When thinking of waste management collection as a career, many people associate the role as a male occupation. Data USA states that as of May 2021, there are 172,000 people employed in the waste management and remediation services industry. Roughly 8% are females who drive the trucks compared to the over 75% of women who operate school buses. Across the country, companies are facing a shortage of drivers. Organizations like Republic Services, a nationwide waste disposal company, are working towards closing the gender gap while normalizing career paths for women in heavy equipment operating and trucking.
Sharon Mann, Baton Rouge general manager at Republic Services, saw a need to change her driver recruiting strategy and started putting more women behind the wheel. Today, she has over 68 female drivers and counting in her division out of 160 drivers, including Dedra McKinley, who was recently awarded the 2021 National Commercial Driver of the Year by the National Waste & Recycling Association (NWRA). Mann’s work also inspired Republic Services’ SheDrives initiative to broaden the driver candidate pool and increase the number of women hired for driver positions across the nation. In one year, the hiring rate of women drivers increased by one-third, placing Republic above the national average for women drivers.
“The company came out at the corporate level and said, ‘We want to develop this SheDrives program, and we’d like for you to be involved in it,’” Mann comments. “There were a lot of people across the company that were involved in this. They went really hard on recruiting women. … They’re even looking at a SheDrives 2.0 program. I hear people talk about 80,000 truck driving openings across the country. We just have to put ourselves out there, not just the waste industry, but all trucking companies, to look at different ways of recruitment.”
Mann began her career as a temporary employee at Republic while attending school. After being offered a full-time position, she worked up the corporate ladder. Thirty-five years later, she’s held various positions, including safety manager, operations manager and region routing manager.
As the trucking industry started seeing a decline in drivers pre-pandemic, Mann had an idea how to fill the vacant spots. While she waited in the car pick-up line at her children’s school, she noticed the bus drivers standing around.

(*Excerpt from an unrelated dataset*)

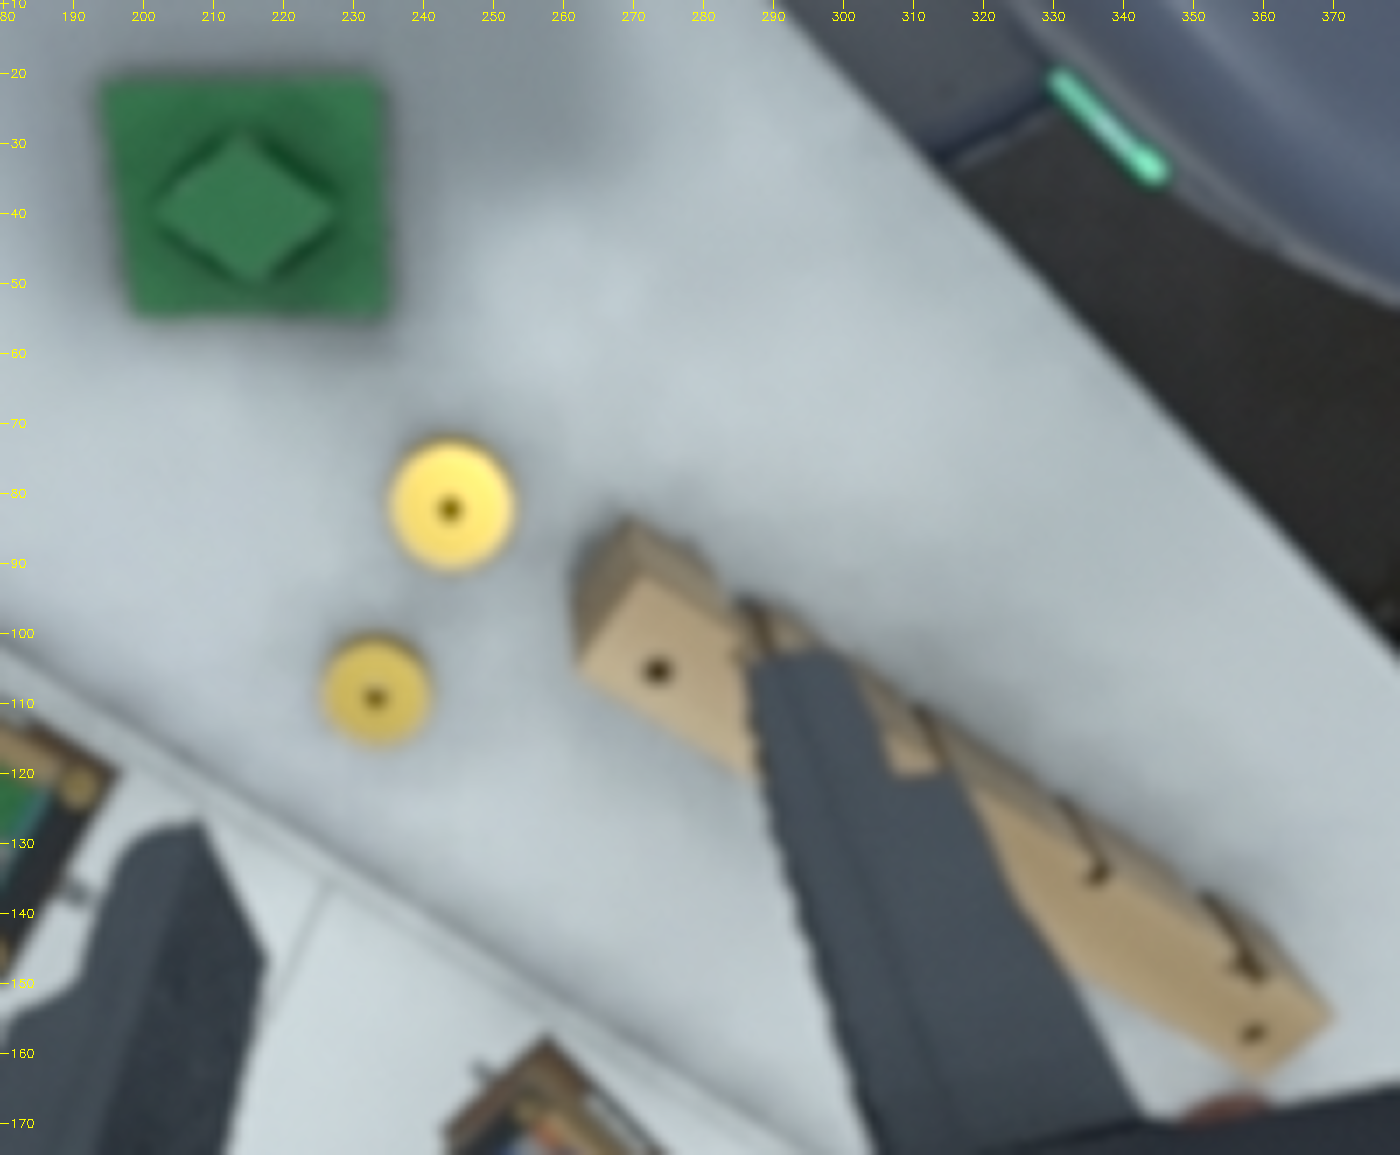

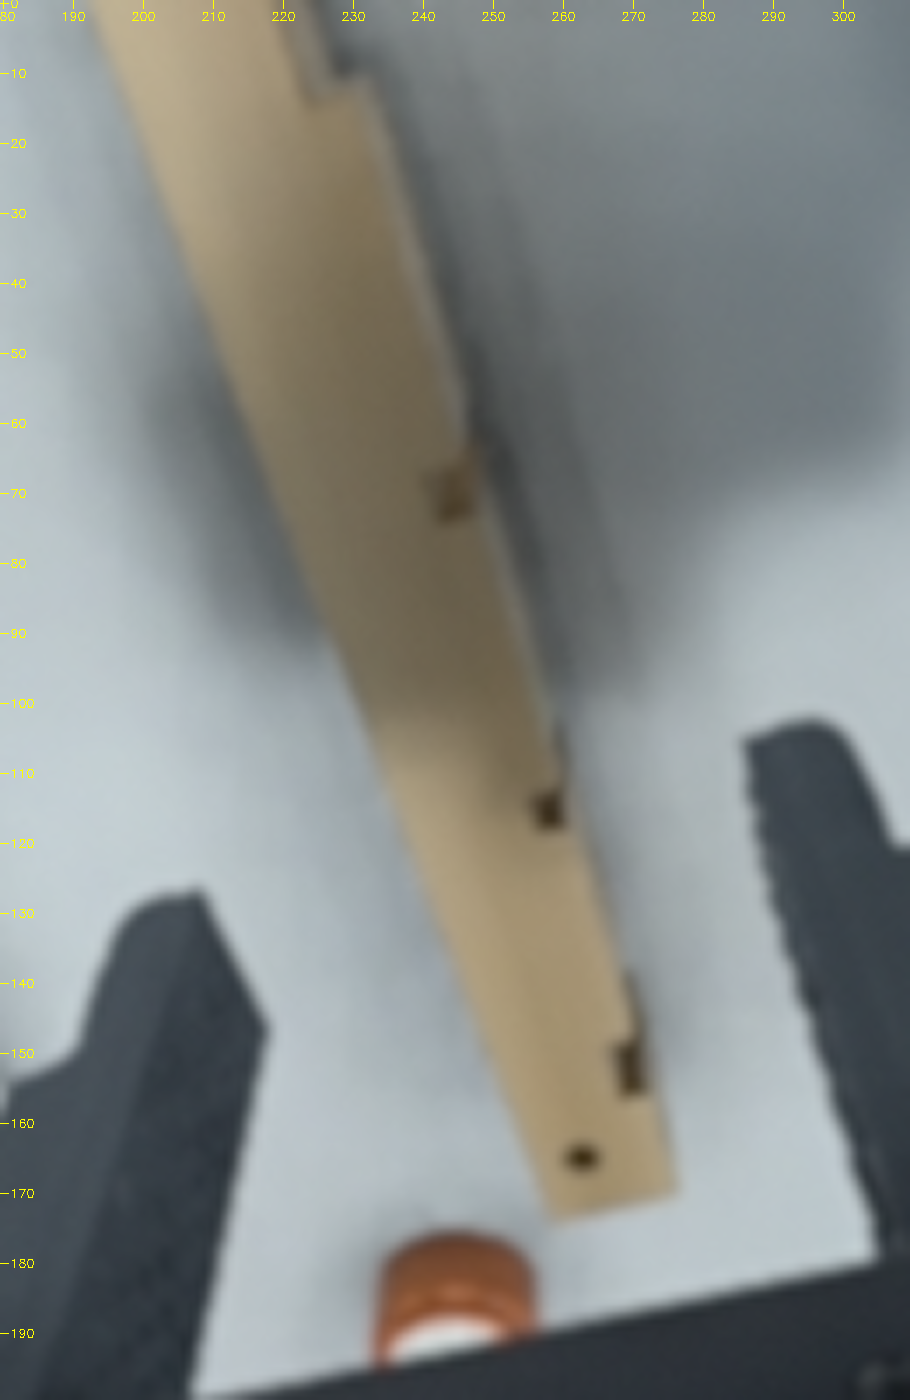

“I got out of my car, and I walked over to the parking lot,” she shares. “I started talking to them and handed out my business cards. At the time, we were short drivers. We really needed to employ drivers, but it was a challenge. We couldn’t get people to apply. And then some of the people that were applying just didn’t meet the qualifications. So while I was talking to these bus drivers, they were like, ‘I never really thought about it. When you see a garbage truck, you really don’t think that women can do that.’ And then I told them my story, and we talked it through. … After that, they started applying. We hired on a couple of them. Now, naturally, my philosophy was, ‘Why not hire them? They are operating in the same neighborhoods that we pick up in, and safety has to be their number one priority because they’re already transporting precious cargo.’”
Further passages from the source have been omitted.